Monday, 6 September 2010

Kids will be kids

A fortnight ago, during the Tuesday afternoon stroll in the park of mums (and Wyn) and kids Angharad and five or six school-friends had been playing nicely, sharing bikes/scooters, climbing trees and generally playing chase together. After an hour or so four of the other kids told Angharad to go away and that she couldn't play with them. A watching mam and I just let them all be for a while as we've each seen kids say such stuff to one another. But it happened twice more, on the last occasion them running away and Ace forlornly following them. I asked them why they were saying that. One said "'cos we are making a surprise for her" [a grass dinosaur], a second said "'cos she takes our grass", a third said "'cos she doesn't want to play with us". By this time the mums had caught us up with assorted toddlers and babies trailing alongside. One asked me what was  the matter and I said "they are telling Angharad to go away". I was actually quite upset. The mums asked the kids for reasons and asked them to apologise to Angharad, which they did nicely, by word and sign. Ace and I went home.

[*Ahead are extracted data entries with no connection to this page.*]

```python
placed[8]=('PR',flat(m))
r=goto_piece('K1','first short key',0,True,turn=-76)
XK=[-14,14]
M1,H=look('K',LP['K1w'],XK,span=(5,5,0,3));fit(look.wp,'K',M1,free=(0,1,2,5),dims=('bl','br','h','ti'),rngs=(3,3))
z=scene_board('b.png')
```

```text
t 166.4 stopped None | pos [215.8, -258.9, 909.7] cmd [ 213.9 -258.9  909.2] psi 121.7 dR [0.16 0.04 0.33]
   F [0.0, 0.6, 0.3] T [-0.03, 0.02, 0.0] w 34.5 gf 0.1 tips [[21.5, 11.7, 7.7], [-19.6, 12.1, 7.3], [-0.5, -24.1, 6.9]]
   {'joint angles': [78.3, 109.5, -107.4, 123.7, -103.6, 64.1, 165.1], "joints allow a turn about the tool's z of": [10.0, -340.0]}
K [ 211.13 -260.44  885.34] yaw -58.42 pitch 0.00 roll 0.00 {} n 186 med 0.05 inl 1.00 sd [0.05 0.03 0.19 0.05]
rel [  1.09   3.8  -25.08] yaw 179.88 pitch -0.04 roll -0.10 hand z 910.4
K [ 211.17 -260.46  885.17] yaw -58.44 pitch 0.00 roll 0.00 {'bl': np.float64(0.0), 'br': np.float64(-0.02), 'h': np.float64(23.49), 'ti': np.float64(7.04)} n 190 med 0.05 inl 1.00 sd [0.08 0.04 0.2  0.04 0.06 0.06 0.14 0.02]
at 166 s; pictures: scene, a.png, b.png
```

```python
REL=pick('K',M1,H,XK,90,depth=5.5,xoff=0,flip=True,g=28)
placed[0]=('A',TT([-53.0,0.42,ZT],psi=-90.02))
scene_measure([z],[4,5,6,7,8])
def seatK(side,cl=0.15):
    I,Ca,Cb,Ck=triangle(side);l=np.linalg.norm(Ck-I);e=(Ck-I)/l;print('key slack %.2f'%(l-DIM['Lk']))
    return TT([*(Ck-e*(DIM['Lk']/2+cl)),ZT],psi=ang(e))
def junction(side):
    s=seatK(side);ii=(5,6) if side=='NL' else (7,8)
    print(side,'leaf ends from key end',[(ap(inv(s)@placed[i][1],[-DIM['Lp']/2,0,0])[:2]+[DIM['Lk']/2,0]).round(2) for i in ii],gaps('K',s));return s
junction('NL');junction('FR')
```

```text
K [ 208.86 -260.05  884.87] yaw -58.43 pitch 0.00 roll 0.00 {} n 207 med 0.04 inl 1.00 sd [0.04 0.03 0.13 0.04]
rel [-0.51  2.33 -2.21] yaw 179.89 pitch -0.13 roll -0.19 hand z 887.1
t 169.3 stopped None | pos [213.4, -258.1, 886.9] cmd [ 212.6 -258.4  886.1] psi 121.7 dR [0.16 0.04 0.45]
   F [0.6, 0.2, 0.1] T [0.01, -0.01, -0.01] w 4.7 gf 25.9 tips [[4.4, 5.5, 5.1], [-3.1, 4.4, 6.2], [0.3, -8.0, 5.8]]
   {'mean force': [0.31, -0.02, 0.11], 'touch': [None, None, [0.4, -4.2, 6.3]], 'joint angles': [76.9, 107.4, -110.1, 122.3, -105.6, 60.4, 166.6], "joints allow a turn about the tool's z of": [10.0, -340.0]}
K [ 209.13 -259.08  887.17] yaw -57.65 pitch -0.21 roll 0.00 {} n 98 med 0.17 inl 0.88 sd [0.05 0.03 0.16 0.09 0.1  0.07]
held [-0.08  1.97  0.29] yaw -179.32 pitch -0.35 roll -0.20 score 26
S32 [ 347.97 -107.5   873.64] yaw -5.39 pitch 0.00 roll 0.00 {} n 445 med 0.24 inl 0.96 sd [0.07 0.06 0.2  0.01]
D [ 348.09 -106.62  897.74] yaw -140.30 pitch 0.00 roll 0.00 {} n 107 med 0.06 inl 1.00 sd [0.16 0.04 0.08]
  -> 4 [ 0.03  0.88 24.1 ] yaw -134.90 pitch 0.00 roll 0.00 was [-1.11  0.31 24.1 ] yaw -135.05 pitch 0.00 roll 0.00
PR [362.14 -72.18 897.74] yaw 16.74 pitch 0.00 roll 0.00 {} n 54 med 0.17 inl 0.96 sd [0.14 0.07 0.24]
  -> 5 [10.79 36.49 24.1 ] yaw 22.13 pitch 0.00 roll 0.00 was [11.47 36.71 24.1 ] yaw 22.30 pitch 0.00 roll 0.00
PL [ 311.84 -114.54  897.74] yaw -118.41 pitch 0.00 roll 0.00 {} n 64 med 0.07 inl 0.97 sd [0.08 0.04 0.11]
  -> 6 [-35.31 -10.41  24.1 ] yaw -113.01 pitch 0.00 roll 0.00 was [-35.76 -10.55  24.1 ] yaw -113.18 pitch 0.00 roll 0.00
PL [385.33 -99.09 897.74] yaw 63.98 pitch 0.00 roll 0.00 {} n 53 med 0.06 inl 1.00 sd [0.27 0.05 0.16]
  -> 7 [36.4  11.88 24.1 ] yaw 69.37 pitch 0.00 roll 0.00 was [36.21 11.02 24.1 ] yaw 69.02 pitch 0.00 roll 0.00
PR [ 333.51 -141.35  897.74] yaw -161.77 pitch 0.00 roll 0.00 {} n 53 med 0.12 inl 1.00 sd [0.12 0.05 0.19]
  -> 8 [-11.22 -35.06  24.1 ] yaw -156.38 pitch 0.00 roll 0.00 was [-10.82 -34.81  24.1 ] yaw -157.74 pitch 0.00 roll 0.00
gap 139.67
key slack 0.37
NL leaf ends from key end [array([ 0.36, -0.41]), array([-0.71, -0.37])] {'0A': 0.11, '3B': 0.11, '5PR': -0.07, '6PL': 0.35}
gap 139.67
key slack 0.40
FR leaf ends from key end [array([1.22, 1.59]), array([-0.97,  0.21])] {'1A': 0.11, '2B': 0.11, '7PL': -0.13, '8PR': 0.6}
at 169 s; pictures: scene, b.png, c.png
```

Later that night a mum texted me to say that all the kids told the same story, that they wanted to do a surprise for Angharad and were sorry if they upset her. She added that her little boy and all A's classmates hold Ace in deep affection.

Not sure if this tale has a moral. What I learned however is that if there was an over-reaction it was mine. The kids were kids. Ace and I visited another class mate at her home last Friday morning and a third little girl was there too. The third girl at one point said to the hosting child "you're not my friend anymore" and tears rolled like a river. Kids are kids. They say and do things to see what it feels like, because they wont know any better until they see people's reactions, etc etc. They are also robust and able to forgive and forget and move on.

Another mam, in a separate story, told me that she'd asked her four-year-old to stand on his naughty chair for some transgression or another. At which point she said if he did such a thing at school the teachers would no doubt put him on the naughty step. His response was "I don't care, if I have to go on the naughty step in school Angharad would come and see me, she's the kindest one in our class". Nikki's immediate comment was "she'll probably end up a prison visitor"!